From Jim Gilliam's blog archives
Why Google's IPO was a success

August 22, 2004 5:36 PM

James Surowiecki, the author of The Wisdom of Crowds, weighs in on the Google IPO:


Wall Street can spin this however it wants. But Google went public without underwriting from a major investment bank, without handing out favours to well-connected executives and without dictating a price in the manner of Soviet central planners. Because it did, it now has hundreds of millions of dollars that it would not otherwise have had.

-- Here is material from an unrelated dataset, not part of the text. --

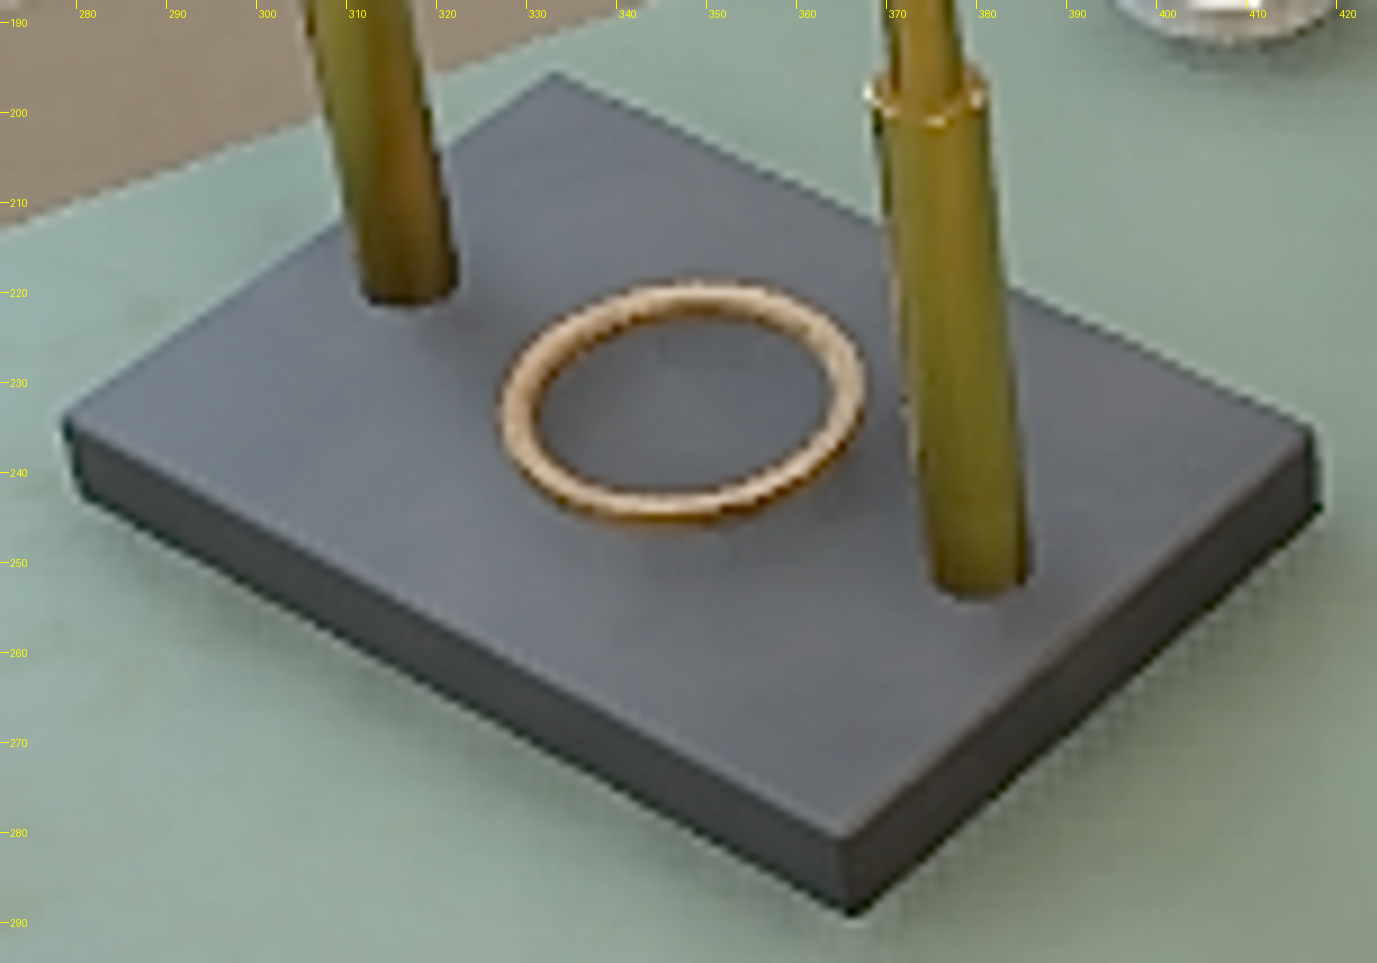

By any standard, this was one IPO that worked.

More from the archive in Business, Search.

Why Google's IPO was a success (08.22.2004)

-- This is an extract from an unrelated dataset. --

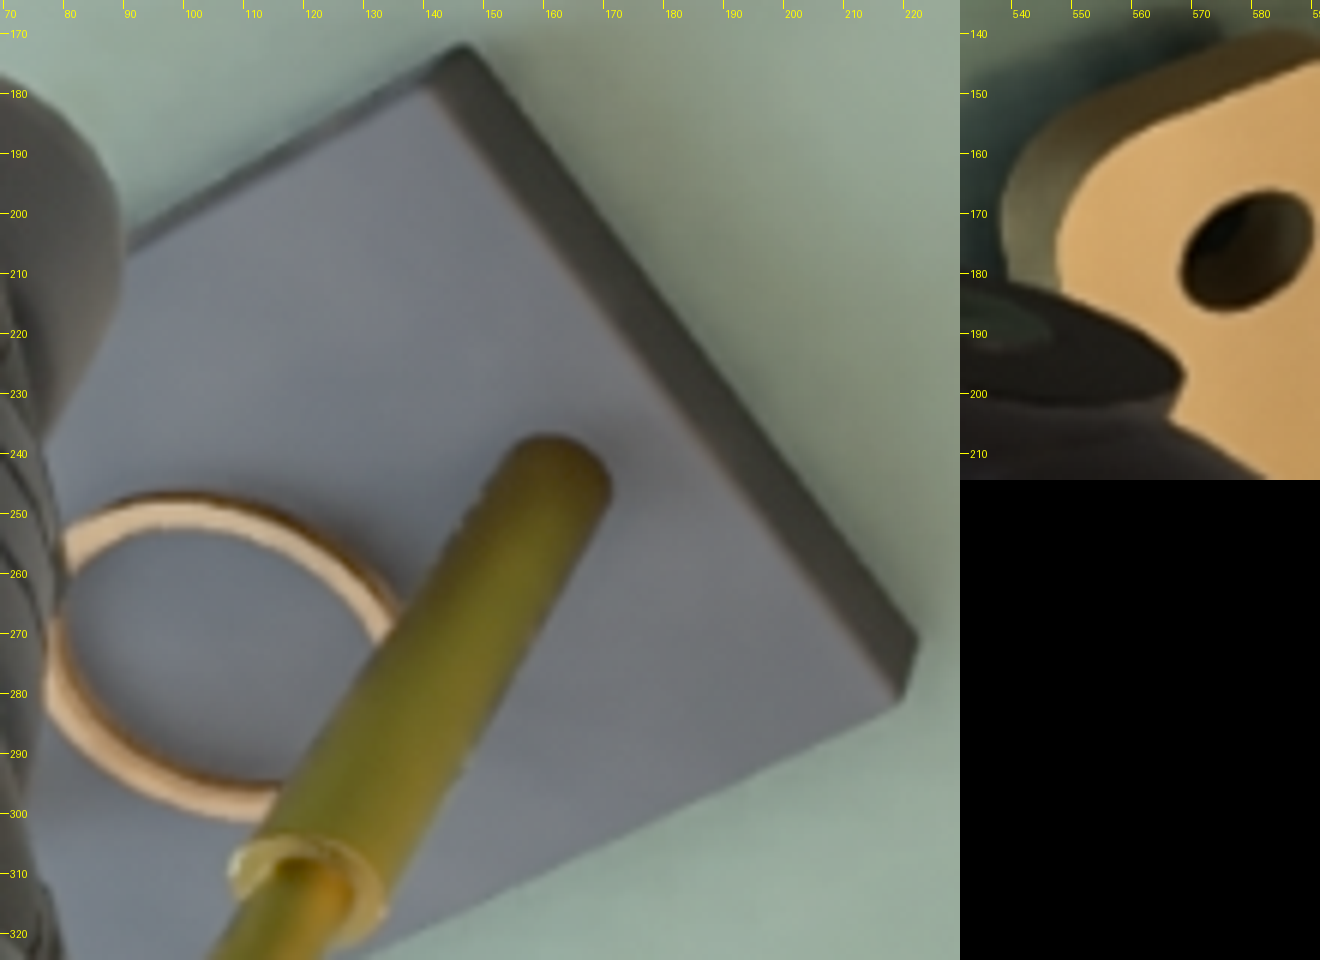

Next Entry: Fox's "slavish adherence to the White House line" (08.23.2004)
Previous Entry: The Outfoxed Drinking Game (08.22.2004)

Read the 4 comments.

foov2:

Kudos to google for a successful IPO. Now what? Some say google goes to the moon and unseats EBAY in the auction market. Other says, it is overpriced here and goes to $40 in a year. As always, only time will tell.

Personally, I think it is wrong that the voting shares are still closely held by the management (their shares count for 10 votes each and the public shares count for 1). In my opinion, it should be illegal and/or not allowed to be listed on a public exchange.

Whatever.

Sun Aug 22 2004 6:40 PM


dhermesc:

They raised a lot of money but that doesn't mean it "worked". Give it a year and ask the INVESTORS if it "worked" or not.

Mon Aug 23 2004 5:42 AM


Paul:

Wall Street's monopoly on IPO's is over. I couldn't be more tickled.

Mon Aug 23 2004 2:14 PM


Mark Prince:

I'm not quite sure that I understand what James Surowiecki was talking about in his comment about the google ipo "success". It was underwritten by Credit Suisse First Boston and Morgan Stanley as lead underwriters, two of the biggest underwriters that exist. In addition, the bidding process only prevented major firms from getting a large chunk of the ipo withot themselves working out the ipo price. All that they had to do was bid up the public auction process that google held, which they did because they have much deeper pockets than any private investor. So google's ipo was only a success at delaying the major firms from getting a bigger share of the offering earlier and at perhaps a more favorable price.